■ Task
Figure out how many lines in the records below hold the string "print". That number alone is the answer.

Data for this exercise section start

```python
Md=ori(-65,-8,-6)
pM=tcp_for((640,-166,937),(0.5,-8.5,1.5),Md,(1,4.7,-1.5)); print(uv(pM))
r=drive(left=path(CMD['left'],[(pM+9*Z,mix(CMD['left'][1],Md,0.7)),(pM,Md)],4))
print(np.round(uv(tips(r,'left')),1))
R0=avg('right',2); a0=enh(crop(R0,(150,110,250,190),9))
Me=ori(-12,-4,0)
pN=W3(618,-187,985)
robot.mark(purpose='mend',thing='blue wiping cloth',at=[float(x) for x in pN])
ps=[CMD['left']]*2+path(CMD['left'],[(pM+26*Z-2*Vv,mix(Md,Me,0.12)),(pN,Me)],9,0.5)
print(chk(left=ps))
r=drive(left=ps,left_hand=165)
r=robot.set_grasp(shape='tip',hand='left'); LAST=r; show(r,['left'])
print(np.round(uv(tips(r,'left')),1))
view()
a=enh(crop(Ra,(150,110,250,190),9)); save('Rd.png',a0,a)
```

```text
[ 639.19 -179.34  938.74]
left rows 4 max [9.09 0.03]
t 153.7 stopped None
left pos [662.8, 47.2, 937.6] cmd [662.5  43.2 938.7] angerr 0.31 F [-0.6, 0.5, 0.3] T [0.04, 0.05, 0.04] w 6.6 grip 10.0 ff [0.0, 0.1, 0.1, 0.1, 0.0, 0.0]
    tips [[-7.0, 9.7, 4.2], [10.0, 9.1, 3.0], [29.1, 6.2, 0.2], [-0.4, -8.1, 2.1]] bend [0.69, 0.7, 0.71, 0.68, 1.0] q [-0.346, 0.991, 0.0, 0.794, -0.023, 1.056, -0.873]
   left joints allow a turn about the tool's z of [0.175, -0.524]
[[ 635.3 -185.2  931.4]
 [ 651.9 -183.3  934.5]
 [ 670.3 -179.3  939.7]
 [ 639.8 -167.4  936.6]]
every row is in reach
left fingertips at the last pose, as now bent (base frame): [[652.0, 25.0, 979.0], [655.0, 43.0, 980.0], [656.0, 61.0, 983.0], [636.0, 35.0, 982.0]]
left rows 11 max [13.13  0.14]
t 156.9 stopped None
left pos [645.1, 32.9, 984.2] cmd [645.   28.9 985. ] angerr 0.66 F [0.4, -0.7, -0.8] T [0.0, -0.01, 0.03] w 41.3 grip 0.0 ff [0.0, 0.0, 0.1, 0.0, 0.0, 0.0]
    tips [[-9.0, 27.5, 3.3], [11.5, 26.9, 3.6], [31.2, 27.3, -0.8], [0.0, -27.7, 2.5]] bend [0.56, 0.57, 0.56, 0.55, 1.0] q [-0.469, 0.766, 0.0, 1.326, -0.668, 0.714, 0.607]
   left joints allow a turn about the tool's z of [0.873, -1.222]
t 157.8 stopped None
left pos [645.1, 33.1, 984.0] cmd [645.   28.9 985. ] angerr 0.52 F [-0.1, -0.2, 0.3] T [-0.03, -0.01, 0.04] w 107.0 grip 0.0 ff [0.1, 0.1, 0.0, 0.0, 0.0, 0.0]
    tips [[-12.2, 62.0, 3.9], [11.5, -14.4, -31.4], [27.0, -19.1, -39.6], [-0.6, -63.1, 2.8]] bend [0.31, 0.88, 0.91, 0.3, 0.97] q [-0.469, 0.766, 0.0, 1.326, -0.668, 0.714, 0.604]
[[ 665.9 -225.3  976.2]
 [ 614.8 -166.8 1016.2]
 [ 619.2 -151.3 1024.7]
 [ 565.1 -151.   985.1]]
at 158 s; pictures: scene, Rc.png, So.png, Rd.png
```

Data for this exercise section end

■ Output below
4